Kenton R. Brown, Joseph W. Britton, Ryan Epstein, John Chiaverini, Dietrich G. Leibfried, David J. Wineland


Currently there is considerable interest in the cooling of macroscopic mechanical oscillators, as strong cooling may allow one to reach the quantum regime of such oscillators. Recent advances in microfabrication and cooling techniques have brought this regime much closer. Here, we reduce the mean energy in the fundamental flexural mode of a miniature cantilever by capacitively coupling it to a driven radio-frequency resonant circuit.
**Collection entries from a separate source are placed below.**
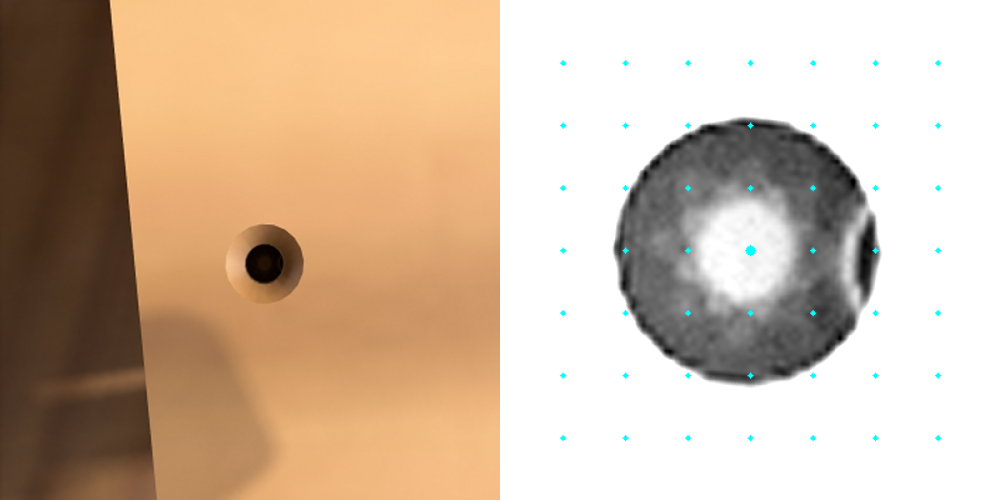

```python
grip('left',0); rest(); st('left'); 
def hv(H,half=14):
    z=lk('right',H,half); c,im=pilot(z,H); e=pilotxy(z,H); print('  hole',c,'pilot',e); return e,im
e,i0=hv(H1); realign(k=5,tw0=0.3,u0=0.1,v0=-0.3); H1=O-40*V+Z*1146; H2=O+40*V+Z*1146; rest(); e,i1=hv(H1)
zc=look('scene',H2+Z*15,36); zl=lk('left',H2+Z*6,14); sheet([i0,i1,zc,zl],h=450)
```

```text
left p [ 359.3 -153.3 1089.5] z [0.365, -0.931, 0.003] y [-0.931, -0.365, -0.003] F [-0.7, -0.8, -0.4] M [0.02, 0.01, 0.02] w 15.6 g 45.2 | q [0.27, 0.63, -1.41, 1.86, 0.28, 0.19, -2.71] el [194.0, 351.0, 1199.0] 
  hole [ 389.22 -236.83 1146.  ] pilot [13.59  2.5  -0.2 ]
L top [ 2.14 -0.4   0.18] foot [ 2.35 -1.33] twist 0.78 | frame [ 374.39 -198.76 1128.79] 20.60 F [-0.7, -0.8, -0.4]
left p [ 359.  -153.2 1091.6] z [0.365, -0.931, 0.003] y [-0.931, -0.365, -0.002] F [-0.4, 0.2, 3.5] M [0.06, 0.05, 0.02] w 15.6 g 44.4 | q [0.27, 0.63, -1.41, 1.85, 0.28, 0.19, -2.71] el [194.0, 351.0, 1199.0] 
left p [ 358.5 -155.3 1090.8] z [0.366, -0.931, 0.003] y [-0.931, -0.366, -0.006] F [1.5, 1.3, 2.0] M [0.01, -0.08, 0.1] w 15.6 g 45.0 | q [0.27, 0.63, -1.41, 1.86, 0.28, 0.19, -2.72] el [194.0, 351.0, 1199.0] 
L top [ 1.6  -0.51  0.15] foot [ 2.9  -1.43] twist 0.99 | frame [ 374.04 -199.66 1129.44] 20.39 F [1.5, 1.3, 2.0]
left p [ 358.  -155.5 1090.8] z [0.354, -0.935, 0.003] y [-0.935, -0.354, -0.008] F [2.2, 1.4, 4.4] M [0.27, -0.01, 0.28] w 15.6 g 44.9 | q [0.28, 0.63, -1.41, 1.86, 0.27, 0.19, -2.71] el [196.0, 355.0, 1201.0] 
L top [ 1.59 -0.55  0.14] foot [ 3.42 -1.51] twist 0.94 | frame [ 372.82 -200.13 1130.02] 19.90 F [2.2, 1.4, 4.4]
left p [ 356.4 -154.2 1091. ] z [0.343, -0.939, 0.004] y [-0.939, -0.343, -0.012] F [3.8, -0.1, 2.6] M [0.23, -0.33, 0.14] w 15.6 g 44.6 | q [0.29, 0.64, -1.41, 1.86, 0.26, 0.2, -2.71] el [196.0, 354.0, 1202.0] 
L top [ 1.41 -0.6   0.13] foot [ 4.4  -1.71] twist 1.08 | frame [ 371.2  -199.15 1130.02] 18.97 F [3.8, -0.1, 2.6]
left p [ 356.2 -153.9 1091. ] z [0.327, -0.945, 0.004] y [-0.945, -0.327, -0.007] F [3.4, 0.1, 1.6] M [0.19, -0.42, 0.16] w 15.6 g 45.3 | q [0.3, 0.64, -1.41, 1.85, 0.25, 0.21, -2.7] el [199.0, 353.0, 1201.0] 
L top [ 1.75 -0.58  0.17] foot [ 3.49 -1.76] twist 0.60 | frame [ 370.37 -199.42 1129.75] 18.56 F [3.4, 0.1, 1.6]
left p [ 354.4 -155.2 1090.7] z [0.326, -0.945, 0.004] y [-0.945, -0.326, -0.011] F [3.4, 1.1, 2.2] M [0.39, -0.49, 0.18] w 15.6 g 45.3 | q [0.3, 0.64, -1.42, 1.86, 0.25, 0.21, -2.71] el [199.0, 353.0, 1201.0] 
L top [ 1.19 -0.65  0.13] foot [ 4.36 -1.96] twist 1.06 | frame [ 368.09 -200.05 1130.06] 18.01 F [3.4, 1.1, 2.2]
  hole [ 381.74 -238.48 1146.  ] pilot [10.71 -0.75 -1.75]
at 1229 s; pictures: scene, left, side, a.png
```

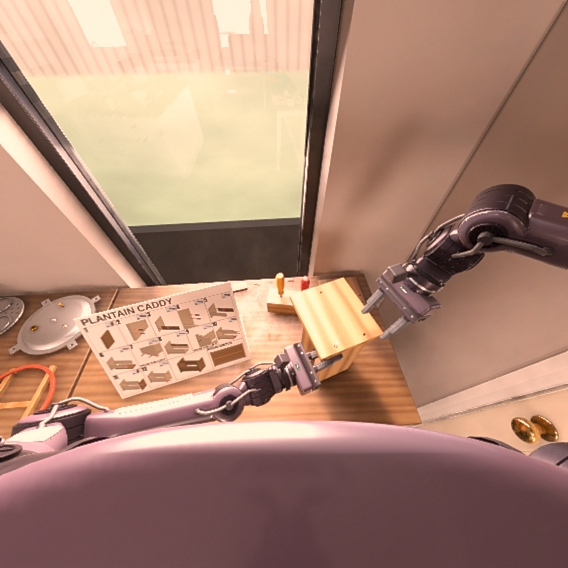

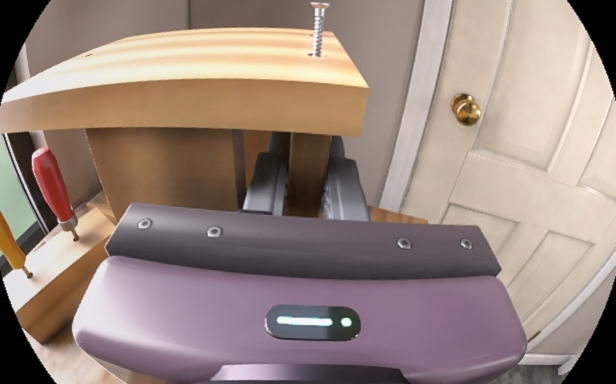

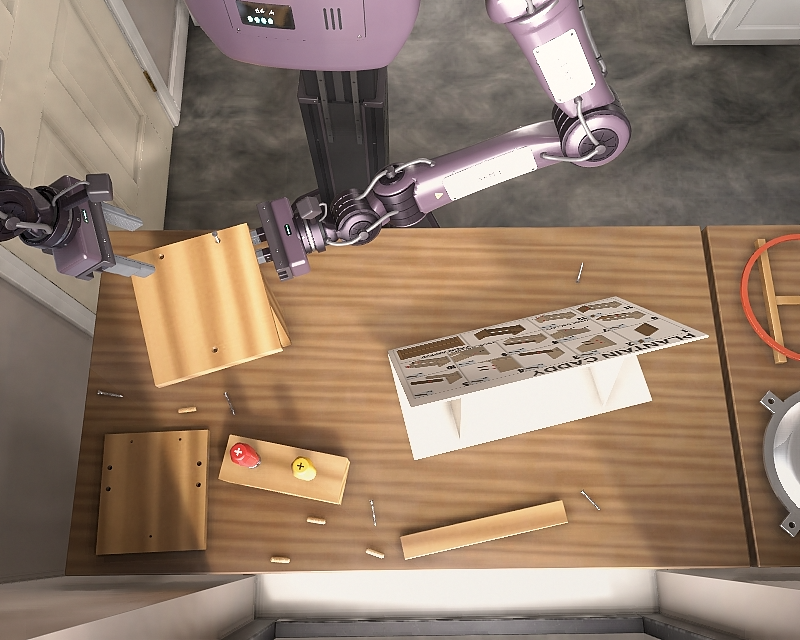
The cantilever capacitance contributes to the total capacitance of the circuit, and a force on the cantilever exists due to the electric field energy stored in its capacitance. If this force varies with an appropriate phase shift relative to the motion of the cantilever, it can oppose the velocity of the cantilever, leading to cooling. We observe a reduction from ambient temperature to 45 K and explain this with a simple model. Such cooling may eventually enable one to reach the quantum regime of cantilever motion.
Physical Review Letters


cantilever cooling, dynamical backaction, ground state, mechanical oscillator, quantum regime, radio frequency cooling


Brown, K. , Britton, J. , Epstein, R. , Chiaverini, J. , Leibfried, D. and Wineland, D. (2007), Passive Cooling of a Micromechanical Oscillator with a Resonant Electric Circuit, Physical Review Letters, [online], (Accessed June 25, 2024)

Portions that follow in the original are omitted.